Гегель требовал лишь того, что он именует «признанием»: признания равного достоинства всех людей, по закону и на словах, признания их равной «моральной» ценности, что, хотя и не затрагивало социальных различий, было важным шагом вперед.

Он выставляет только очень скромные требования, — такими они представляются нам сейчас, но в его времена они казались дерзкими и внушали опасения.

Открыто Гегель формулирует лишь, так сказать, идею минимума свободы, которая ныне выглядит очень робкой, но в то время вслух сказать больше было нельзя, и этой идеей можно было задеть короля, прусского принца крови, да и весь двор: «Затем люди, если они должны действовать для дела, хотят [они только „хотят”!] также и того, чтобы оно вообще нравилось им, чтобы они могли принимать в нем участие, руководясь своим мнением о его достоинствах, правоте, выгодах, полезности». И ему хватает смелости утверждать: «Это в особенности является существенным моментом в наше время, когда люди не столько привлекаются к участию в чем‑нибудь на основе доверия, авторитета, а посвящают себя тому или иному делу, руководясь собственным умом, самостоятельным убеждением и мнением». Так пусть же господа придумывают собственное оправдание установленных ими порядков!

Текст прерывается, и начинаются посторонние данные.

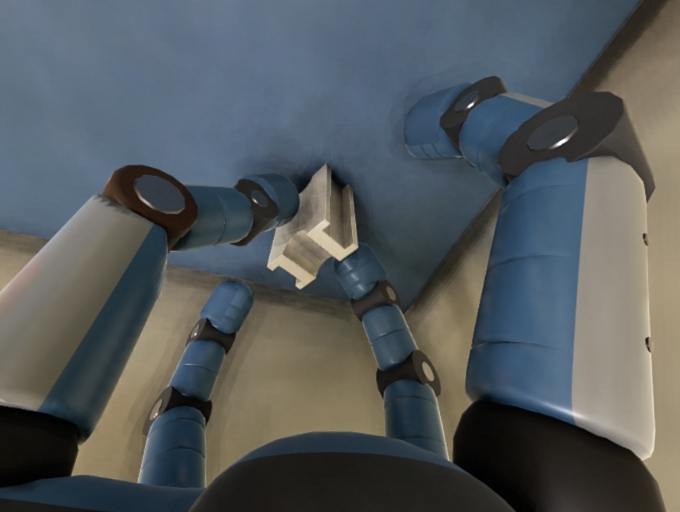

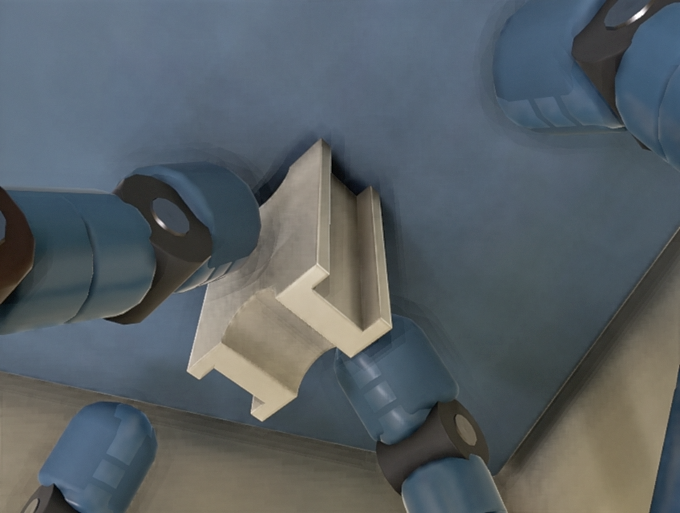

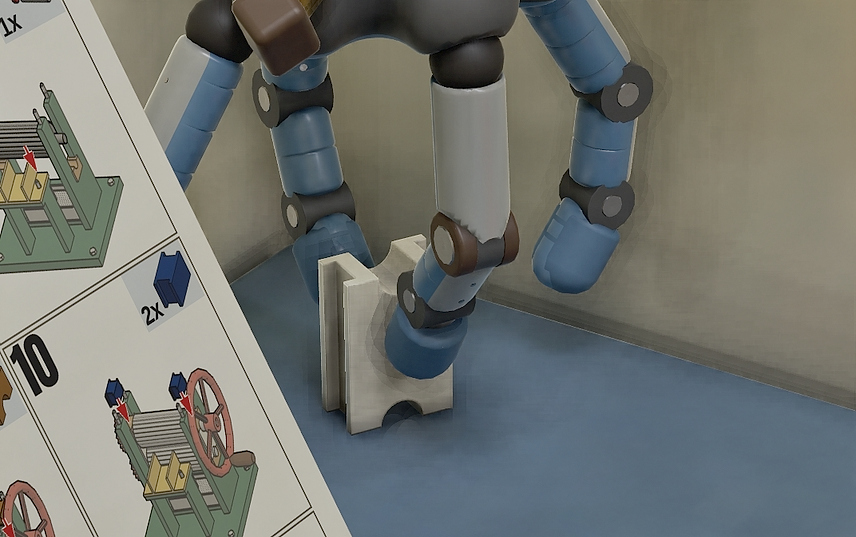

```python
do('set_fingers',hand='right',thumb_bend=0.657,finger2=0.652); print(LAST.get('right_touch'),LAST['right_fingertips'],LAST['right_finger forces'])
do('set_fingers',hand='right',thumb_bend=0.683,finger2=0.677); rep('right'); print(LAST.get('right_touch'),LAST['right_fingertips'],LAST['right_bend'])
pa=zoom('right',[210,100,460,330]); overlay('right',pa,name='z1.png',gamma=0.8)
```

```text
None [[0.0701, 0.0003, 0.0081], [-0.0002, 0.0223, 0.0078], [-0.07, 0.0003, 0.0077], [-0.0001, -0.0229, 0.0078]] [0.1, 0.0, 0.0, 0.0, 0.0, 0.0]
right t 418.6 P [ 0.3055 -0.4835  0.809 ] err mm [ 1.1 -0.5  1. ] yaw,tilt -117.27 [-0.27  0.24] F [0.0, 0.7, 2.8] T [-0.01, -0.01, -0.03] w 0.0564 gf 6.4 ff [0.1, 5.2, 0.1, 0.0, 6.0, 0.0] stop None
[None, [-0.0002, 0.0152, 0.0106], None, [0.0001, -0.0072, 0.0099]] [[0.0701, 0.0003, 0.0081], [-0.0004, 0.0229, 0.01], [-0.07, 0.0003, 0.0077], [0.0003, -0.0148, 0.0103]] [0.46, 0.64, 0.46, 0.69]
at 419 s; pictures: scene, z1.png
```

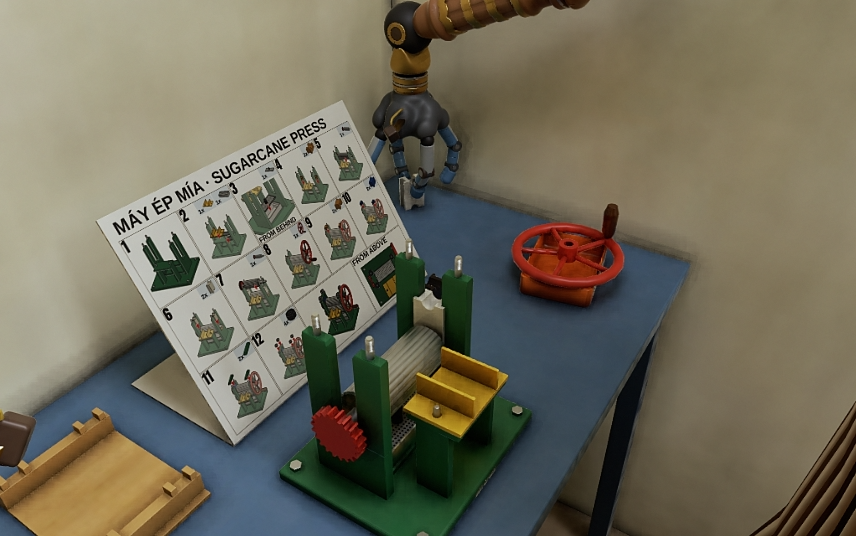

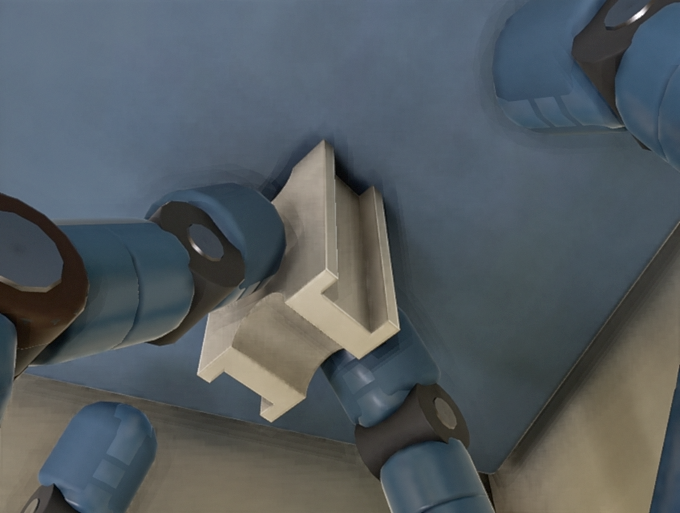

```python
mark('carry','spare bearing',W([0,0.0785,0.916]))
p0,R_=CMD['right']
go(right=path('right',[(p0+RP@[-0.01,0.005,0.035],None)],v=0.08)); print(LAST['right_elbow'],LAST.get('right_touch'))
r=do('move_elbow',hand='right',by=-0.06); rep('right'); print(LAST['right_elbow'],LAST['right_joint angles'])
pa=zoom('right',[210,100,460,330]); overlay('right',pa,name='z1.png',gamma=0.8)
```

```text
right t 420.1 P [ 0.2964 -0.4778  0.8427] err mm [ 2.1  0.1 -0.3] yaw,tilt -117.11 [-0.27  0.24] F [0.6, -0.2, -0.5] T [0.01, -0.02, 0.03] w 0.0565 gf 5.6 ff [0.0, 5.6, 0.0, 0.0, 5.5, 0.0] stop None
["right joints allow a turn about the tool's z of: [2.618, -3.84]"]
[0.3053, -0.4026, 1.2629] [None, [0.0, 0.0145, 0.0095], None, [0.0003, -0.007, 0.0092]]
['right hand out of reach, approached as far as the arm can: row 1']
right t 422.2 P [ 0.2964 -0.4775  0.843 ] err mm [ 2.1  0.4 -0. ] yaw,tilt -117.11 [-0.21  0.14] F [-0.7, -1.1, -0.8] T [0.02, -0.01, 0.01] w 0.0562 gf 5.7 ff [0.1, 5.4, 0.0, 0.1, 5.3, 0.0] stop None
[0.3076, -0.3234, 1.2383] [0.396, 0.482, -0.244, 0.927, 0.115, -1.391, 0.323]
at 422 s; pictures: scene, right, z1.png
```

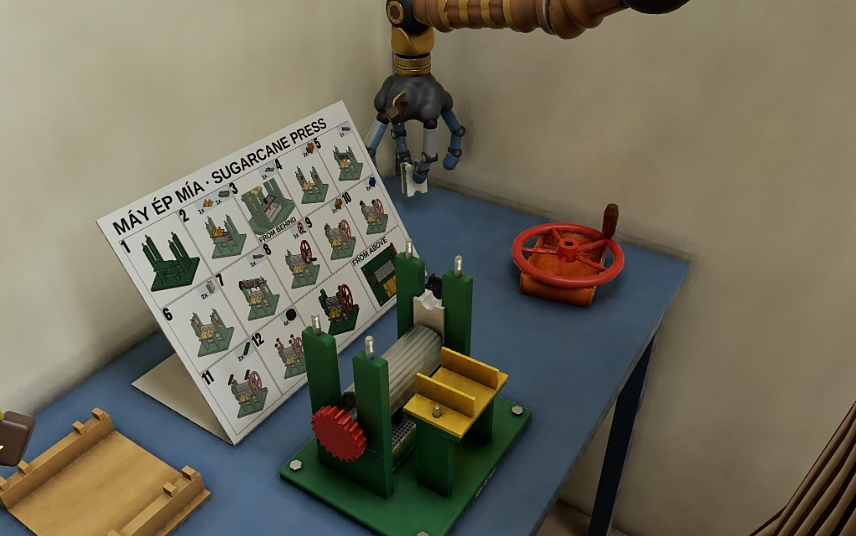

В их глазах слуги никогда не станут менее ленивыми, лживыми, наглыми, и никогда достаточно льстивыми. Если они повинуются, это угодливость. Если сопротивляются, — наглость.

 

Швейцария

И вот осенью 1793 г. Гегель отправляется в Швейцарию, великое путешествие для того, кто ни разу не покидал родного Вюртемберга, и довольно заманчивое, потому что Гельвецию многие считают страной свободы. Личный опыт быстро разрушит это заблуждение.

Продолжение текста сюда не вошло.